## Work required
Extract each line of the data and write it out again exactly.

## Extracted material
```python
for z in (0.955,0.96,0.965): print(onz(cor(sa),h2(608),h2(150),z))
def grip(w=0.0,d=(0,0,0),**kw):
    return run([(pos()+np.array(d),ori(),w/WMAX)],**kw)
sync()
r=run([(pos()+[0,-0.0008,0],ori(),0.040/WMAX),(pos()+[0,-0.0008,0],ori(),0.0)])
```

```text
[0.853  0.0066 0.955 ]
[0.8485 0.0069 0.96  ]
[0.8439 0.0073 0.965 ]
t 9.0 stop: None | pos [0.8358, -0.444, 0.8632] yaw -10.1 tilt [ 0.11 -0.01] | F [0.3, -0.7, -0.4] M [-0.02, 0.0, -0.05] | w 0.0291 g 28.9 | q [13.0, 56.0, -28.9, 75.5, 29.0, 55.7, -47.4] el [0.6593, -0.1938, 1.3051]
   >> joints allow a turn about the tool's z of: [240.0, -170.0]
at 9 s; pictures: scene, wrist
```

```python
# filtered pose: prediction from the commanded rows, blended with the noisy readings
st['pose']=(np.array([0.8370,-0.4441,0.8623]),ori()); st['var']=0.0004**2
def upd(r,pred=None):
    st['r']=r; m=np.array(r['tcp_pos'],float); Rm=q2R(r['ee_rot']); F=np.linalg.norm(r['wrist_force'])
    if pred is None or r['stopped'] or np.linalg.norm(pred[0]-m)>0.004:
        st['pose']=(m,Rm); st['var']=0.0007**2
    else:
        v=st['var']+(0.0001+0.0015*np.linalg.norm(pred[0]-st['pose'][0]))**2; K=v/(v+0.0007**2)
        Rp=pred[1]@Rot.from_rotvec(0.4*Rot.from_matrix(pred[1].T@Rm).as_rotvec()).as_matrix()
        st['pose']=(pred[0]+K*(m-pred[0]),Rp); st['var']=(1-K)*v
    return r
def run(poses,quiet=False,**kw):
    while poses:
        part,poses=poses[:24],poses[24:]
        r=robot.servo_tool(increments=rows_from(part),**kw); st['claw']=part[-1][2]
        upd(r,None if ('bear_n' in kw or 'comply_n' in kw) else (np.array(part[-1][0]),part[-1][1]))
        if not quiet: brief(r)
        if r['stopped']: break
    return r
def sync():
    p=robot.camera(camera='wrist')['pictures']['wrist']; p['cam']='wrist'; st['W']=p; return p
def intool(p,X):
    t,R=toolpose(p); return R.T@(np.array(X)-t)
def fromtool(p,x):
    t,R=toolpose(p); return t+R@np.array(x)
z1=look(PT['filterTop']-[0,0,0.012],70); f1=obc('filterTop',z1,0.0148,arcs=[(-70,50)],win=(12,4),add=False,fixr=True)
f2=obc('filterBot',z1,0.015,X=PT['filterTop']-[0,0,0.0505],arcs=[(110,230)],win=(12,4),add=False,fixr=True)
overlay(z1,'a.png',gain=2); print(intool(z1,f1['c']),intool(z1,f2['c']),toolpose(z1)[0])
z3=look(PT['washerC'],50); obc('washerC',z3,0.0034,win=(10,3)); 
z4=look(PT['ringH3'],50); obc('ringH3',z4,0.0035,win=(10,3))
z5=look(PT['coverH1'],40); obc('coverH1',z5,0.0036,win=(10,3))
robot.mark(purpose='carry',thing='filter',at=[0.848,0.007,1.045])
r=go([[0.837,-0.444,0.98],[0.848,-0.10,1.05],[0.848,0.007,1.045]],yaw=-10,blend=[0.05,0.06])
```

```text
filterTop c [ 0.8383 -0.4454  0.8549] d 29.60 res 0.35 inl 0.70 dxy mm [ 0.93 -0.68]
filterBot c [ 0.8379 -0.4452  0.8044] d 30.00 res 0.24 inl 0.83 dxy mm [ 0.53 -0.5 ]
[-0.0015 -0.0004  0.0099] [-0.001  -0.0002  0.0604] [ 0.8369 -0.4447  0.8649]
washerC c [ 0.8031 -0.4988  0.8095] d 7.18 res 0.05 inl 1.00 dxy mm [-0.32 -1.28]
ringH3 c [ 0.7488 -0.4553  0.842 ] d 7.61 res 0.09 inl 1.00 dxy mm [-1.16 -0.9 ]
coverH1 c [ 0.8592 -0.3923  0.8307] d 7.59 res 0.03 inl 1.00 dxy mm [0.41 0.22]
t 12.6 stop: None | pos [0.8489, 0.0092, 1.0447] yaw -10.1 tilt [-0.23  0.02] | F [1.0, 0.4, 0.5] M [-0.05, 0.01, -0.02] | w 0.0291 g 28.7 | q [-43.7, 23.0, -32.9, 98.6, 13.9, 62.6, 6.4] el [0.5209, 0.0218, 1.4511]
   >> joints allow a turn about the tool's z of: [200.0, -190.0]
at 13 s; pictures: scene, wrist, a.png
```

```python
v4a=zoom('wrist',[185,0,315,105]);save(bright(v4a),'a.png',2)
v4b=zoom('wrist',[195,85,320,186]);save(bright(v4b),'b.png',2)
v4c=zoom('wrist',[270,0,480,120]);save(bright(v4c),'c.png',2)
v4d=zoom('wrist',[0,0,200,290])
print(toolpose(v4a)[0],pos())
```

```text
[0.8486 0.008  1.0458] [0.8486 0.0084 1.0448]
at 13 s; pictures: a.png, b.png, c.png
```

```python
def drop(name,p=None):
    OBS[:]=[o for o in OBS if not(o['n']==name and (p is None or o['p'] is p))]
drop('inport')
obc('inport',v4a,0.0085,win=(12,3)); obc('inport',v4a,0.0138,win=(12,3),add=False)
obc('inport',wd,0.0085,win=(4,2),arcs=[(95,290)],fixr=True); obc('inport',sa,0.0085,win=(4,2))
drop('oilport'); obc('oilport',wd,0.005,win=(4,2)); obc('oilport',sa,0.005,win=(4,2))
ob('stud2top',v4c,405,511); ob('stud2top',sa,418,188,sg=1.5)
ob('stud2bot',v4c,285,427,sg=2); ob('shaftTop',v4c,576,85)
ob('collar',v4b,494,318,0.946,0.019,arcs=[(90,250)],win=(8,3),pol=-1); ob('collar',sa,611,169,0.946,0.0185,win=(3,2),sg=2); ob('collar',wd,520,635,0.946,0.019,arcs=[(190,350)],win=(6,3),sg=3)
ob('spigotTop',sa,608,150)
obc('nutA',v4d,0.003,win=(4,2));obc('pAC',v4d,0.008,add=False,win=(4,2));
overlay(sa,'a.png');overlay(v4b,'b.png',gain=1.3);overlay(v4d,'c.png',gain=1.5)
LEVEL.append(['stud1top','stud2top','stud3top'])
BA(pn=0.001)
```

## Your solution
```python
for z in (0.955,0.96,0.965): print(onz(cor(sa),h2(608),h2(150),z))
def grip(w=0.0,d=(0,0,0),**kw):
    return run([(pos()+np.array(d),ori(),w/WMAX)],**kw)
sync()
r=run([(pos()+[0,-0.0008,0],ori(),0.040/WMAX),(pos()+[0,-0.0008,0],ori(),0.0)])
```

```text
[0.853  0.0066 0.955 ]
[0.8485 0.0069 0.96  ]
[0.8439 0.0073 0.965 ]
t 9.0 stop: None | pos [0.8358, -0.444, 0.8632] yaw -10.1 tilt [ 0.11 -0.01] | F [0.3, -0.7, -0.4] M [-0.02, 0.0, -0.05] | w 0.0291 g 28.9 | q [13.0, 56.0, -28.9, 75.5, 29.0, 55.7, -47.4] el [0.6593, -0.1938, 1.3051]
   >> joints allow a turn about the tool's z of: [240.0, -170.0]
at 9 s; pictures: scene, wrist
```

```python
# filtered pose: prediction from the commanded rows, blended with the noisy readings
st['pose']=(np.array([0.8370,-0.4441,0.8623]),ori()); st['var']=0.0004**2
def upd(r,pred=None):
    st['r']=r; m=np.array(r['tcp_pos'],float); Rm=q2R(r['ee_rot']); F=np.linalg.norm(r['wrist_force'])
    if pred is None or r['stopped'] or np.linalg.norm(pred[0]-m)>0.004:
        st['pose']=(m,Rm); st['var']=0.0007**2
    else:
        v=st['var']+(0.0001+0.0015*np.linalg.norm(pred[0]-st['pose'][0]))**2; K=v/(v+0.0007**2)
        Rp=pred[1]@Rot.from_rotvec(0.4*Rot.from_matrix(pred[1].T@Rm).as_rotvec()).as_matrix()
        st['pose']=(pred[0]+K*(m-pred[0]),Rp); st['var']=(1-K)*v
    return r
def run(poses,quiet=False,**kw):
    while poses:
        part,poses=poses[:24],poses[24:]
        r=robot.servo_tool(increments=rows_from(part),**kw); st['claw']=part[-1][2]
        upd(r,None if ('bear_n' in kw or 'comply_n' in kw) else (np.array(part[-1][0]),part[-1][1]))
        if not quiet: brief(r)
        if r['stopped']: break
    return r
def sync():
    p=robot.camera(camera='wrist')['pictures']['wrist']; p['cam']='wrist'; st['W']=p; return p
def intool(p,X):
    t,R=toolpose(p); return R.T@(np.array(X)-t)
def fromtool(p,x):
    t,R=toolpose(p); return t+R@np.array(x)
z1=look(PT['filterTop']-[0,0,0.012],70); f1=obc('filterTop',z1,0.0148,arcs=[(-70,50)],win=(12,4),add=False,fixr=True)
f2=obc('filterBot',z1,0.015,X=PT['filterTop']-[0,0,0.0505],arcs=[(110,230)],win=(12,4),add=False,fixr=True)
overlay(z1,'a.png',gain=2); print(intool(z1,f1['c']),intool(z1,f2['c']),toolpose(z1)[0])
z3=look(PT['washerC'],50); obc('washerC',z3,0.0034,win=(10,3)); 
z4=look(PT['ringH3'],50); obc('ringH3',z4,0.0035,win=(10,3))
z5=look(PT['coverH1'],40); obc('coverH1',z5,0.0036,win=(10,3))
robot.mark(purpose='carry',thing='filter',at=[0.848,0.007,1.045])
r=go([[0.837,-0.444,0.98],[0.848,-0.10,1.05],[0.848,0.007,1.045]],yaw=-10,blend=[0.05,0.06])
```

```text
filterTop c [ 0.8383 -0.4454  0.8549] d 29.60 res 0.35 inl 0.70 dxy mm [ 0.93 -0.68]
filterBot c [ 0.8379 -0.4452  0.8044] d 30.00 res 0.24 inl 0.83 dxy mm [ 0.53 -0.5 ]
[-0.0015 -0.0004  0.0099] [-0.001  -0.0002  0.0604] [ 0.8369 -0.4447  0.8649]
washerC c [ 0.8031 -0.4988  0.8095] d 7.18 res 0.05 inl 1.00 dxy mm [-0.32 -1.28]
ringH3 c [ 0.7488 -0.4553  0.842 ] d 7.61 res 0.09 inl 1.00 dxy mm [-1.16 -0.9 ]
coverH1 c [ 0.8592 -0.3923  0.8307] d 7.59 res 0.03 inl 1.00 dxy mm [0.41 0.22]
t 12.6 stop: None | pos [0.8489, 0.0092, 1.0447] yaw -10.1 tilt [-0.23  0.02] | F [1.0, 0.4, 0.5] M [-0.05, 0.01, -0.02] | w 0.0291 g 28.7 | q [-43.7, 23.0, -32.9, 98.6, 13.9, 62.6, 6.4] el [0.5209, 0.0218, 1.4511]
   >> joints allow a turn about the tool's z of: [200.0, -190.0]
at 13 s; pictures: scene, wrist, a.png
```

```python
v4a=zoom('wrist',[185,0,315,105]);save(bright(v4a),'a.png',2)
v4b=zoom('wrist',[195,85,320,186]);save(bright(v4b),'b.png',2)
v4c=zoom('wrist',[270,0,480,120]);save(bright(v4c),'c.png',2)
v4d=zoom('wrist',[0,0,200,290])
print(toolpose(v4a)[0],pos())
```

```text
[0.8486 0.008  1.0458] [0.8486 0.0084 1.0448]
at 13 s; pictures: a.png, b.png, c.png
```

```python
def drop(name,p=None):
    OBS[:]=[o for o in OBS if not(o['n']==name and (p is None or o['p'] is p))]
drop('inport')
obc('inport',v4a,0.0085,win=(12,3)); obc('inport',v4a,0.0138,win=(12,3),add=False)
obc('inport',wd,0.0085,win=(4,2),arcs=[(95,290)],fixr=True); obc('inport',sa,0.0085,win=(4,2))
drop('oilport'); obc('oilport',wd,0.005,win=(4,2)); obc('oilport',sa,0.005,win=(4,2))
ob('stud2top',v4c,405,511); ob('stud2top',sa,418,188,sg=1.5)
ob('stud2bot',v4c,285,427,sg=2); ob('shaftTop',v4c,576,85)
ob('collar',v4b,494,318,0.946,0.019,arcs=[(90,250)],win=(8,3),pol=-1); ob('collar',sa,611,169,0.946,0.0185,win=(3,2),sg=2); ob('collar',wd,520,635,0.946,0.019,arcs=[(190,350)],win=(6,3),sg=3)
ob('spigotTop',sa,608,150)
obc('nutA',v4d,0.003,win=(4,2));obc('pAC',v4d,0.008,add=False,win=(4,2));
overlay(sa,'a.png');overlay(v4b,'b.png',gain=1.3);overlay(v4d,'c.png',gain=1.5)
LEVEL.append(['stud1top','stud2top','stud3top'])
BA(pn=0.001)
```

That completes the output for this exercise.